In this case, you will have to tell Azure which one to use.
The .Net SDK provides a bit more details on that one (it's not mentioned in the Go SDK): https://github.com/Azure/azure-sdk-for-net/blob/main/sdk/identity/Azure.Identity/README.md#specify-a-user-assigned-managed-identity-with-defaultazurecredential
In my opinion, this could be done with the following options:
- provide an option to define the UAI and expose it via the environment variable
AZURE_CLIENT_ID
. More details: https://github.com/Azure/azure-sdk-for-go/tree/main/sdk/azidentity#specify-a-user-assigned-managed-identity-for-defaultazurecredential - grab the node pool UAI from
/etc/kubernetes/azure.json
(security wise this might not be the best idea)

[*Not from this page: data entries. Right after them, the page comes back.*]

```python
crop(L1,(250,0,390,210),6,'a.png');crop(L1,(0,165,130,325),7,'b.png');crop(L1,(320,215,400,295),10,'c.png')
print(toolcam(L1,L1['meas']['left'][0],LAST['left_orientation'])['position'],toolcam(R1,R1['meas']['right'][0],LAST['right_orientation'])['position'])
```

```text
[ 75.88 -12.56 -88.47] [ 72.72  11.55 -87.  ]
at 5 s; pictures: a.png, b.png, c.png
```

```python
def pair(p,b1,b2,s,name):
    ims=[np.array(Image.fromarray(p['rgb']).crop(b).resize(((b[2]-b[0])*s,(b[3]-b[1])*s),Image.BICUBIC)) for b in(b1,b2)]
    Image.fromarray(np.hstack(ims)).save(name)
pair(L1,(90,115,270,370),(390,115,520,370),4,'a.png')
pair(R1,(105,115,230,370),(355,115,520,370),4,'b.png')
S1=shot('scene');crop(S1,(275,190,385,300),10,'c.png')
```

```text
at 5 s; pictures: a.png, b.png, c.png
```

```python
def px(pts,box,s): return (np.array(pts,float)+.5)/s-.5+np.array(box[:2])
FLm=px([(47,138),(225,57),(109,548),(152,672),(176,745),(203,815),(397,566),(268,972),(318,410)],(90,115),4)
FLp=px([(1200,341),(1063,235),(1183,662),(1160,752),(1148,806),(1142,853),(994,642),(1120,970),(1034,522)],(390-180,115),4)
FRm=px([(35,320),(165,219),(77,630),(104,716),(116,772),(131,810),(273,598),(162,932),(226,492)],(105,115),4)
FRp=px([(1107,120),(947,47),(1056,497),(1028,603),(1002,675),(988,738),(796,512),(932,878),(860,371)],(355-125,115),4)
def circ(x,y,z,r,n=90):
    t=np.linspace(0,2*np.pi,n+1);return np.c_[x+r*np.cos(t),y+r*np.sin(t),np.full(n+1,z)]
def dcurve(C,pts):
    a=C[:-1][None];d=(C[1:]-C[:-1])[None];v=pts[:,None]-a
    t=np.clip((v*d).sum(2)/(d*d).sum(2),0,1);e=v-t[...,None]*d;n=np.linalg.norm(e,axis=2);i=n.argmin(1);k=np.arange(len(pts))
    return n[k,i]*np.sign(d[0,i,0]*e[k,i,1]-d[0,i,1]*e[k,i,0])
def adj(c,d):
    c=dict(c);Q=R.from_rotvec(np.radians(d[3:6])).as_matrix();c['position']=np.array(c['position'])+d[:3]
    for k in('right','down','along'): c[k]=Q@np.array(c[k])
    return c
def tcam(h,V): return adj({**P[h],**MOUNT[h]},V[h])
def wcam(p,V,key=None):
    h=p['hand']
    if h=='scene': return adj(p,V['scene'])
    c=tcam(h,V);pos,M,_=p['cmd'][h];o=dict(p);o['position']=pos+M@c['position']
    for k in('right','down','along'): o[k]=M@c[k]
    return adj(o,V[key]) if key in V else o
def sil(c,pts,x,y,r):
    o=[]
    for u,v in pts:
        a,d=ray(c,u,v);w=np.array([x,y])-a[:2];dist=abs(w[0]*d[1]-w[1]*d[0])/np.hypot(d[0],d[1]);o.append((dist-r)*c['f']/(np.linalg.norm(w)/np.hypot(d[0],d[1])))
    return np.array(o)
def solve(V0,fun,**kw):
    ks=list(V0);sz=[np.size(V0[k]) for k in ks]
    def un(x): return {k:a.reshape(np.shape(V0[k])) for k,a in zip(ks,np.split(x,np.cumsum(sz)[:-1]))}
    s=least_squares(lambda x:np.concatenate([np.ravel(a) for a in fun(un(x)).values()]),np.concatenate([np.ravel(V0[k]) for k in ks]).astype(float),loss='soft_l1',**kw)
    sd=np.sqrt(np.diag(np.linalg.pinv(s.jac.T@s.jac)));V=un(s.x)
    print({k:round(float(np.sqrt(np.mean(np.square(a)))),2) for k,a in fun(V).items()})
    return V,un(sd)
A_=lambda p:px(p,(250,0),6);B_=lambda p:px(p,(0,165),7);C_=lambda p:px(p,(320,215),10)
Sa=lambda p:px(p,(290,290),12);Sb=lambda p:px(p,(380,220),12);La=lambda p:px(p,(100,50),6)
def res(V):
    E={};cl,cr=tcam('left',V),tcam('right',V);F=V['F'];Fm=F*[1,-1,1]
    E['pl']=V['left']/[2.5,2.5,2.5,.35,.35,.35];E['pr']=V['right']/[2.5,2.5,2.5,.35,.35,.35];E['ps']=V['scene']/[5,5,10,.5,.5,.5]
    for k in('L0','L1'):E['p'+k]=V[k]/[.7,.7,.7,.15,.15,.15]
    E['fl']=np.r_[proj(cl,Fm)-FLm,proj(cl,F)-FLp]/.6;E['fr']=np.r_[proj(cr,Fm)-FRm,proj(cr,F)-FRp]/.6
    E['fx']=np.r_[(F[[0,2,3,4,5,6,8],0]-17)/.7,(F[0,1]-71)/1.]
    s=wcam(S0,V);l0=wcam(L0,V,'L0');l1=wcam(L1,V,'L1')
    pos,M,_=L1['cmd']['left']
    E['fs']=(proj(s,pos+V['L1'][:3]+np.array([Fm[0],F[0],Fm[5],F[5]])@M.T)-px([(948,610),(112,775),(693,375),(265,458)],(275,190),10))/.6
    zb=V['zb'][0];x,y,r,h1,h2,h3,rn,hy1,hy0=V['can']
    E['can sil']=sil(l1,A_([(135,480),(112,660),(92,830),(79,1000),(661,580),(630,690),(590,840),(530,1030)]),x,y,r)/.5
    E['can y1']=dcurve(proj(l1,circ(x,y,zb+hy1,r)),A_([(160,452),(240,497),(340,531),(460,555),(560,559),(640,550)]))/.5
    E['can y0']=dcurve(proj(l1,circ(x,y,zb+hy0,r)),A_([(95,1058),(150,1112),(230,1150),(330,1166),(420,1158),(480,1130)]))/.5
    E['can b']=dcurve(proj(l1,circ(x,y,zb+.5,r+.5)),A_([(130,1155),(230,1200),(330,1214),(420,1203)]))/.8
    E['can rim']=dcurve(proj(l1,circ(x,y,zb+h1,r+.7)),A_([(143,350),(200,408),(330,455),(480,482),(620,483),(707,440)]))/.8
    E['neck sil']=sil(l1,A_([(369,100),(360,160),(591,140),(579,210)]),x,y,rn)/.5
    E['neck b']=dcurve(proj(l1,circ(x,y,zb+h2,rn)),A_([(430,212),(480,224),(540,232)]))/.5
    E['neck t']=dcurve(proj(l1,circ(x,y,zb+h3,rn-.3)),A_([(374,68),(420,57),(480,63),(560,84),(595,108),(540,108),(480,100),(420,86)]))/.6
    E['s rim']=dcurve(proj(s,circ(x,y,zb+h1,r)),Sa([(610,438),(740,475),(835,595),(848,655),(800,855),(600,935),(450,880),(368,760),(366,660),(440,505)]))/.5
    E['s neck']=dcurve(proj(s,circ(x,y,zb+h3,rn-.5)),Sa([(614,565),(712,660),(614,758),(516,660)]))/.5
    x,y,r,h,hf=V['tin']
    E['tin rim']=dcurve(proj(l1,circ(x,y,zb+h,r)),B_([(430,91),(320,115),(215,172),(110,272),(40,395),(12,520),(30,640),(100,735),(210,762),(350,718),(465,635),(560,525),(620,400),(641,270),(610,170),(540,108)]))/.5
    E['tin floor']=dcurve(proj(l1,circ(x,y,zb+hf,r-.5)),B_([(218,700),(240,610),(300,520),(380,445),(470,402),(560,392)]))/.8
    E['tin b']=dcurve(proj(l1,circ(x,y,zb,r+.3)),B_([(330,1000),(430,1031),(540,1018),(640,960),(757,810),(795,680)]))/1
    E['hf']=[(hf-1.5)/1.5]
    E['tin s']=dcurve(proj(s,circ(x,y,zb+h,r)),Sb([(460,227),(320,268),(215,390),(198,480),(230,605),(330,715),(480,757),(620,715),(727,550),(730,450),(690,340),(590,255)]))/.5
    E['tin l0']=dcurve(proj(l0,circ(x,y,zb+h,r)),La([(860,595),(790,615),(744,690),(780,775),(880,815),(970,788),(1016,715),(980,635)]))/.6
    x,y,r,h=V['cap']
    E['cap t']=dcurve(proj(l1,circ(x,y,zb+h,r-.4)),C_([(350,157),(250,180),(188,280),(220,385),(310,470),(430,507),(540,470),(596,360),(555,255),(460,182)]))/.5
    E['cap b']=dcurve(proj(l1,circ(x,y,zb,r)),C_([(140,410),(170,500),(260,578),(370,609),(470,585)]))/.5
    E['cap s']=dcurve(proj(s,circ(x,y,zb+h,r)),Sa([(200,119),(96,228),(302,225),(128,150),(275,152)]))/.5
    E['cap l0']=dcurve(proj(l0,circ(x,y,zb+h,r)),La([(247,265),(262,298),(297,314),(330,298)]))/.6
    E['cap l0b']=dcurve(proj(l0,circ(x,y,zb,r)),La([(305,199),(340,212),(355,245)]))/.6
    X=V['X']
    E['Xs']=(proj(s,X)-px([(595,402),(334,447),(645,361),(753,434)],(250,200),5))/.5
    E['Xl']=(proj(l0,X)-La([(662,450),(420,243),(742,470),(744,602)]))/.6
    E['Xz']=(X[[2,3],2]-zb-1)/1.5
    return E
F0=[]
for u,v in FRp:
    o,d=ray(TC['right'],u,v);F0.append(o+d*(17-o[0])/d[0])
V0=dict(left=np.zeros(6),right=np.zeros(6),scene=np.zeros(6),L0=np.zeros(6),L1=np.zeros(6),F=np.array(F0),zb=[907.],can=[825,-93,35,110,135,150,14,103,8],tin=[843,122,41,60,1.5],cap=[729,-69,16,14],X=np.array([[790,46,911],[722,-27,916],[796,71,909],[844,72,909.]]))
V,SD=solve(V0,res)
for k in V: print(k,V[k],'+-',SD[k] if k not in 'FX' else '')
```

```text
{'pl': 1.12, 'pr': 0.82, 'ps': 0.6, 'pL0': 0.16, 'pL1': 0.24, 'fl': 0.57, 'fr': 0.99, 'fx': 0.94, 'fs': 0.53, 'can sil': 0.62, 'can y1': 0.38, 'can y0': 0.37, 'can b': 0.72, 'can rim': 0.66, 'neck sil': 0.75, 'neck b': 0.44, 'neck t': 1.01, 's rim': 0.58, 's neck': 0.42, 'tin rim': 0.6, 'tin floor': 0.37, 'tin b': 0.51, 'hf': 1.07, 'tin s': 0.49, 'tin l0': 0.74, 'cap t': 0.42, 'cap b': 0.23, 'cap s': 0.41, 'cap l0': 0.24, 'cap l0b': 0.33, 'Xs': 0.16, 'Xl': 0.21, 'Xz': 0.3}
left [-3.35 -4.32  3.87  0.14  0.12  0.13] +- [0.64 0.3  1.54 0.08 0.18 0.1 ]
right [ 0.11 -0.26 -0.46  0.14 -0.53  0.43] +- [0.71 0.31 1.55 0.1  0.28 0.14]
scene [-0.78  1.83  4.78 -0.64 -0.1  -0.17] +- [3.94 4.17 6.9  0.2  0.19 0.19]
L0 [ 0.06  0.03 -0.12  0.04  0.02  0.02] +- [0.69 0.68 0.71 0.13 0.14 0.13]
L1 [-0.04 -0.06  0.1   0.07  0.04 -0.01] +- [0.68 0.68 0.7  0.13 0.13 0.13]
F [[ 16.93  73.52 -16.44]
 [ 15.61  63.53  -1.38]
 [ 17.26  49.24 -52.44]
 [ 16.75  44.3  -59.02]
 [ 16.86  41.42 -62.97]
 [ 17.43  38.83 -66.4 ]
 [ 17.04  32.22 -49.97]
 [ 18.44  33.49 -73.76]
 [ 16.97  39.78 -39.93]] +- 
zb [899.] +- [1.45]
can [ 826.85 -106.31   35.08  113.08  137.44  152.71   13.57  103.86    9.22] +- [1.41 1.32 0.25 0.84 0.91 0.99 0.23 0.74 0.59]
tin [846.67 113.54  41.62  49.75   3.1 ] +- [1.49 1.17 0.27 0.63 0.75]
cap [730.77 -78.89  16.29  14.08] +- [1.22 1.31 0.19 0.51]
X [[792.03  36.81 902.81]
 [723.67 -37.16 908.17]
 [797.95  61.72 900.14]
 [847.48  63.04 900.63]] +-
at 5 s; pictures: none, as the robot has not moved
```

Based on my current understanding this should fix the issue.
Short follow-up on Azure AAD Pod Identity: This is deprecated. The successor is Azure AD Workload Identity (https://azure.github.io/azure-workload-identity/docs/)
Happy to discuss this further.
Update: I did a quick POC to verify this and I was able to get it working by adding the above environment variable to the source controller deployment.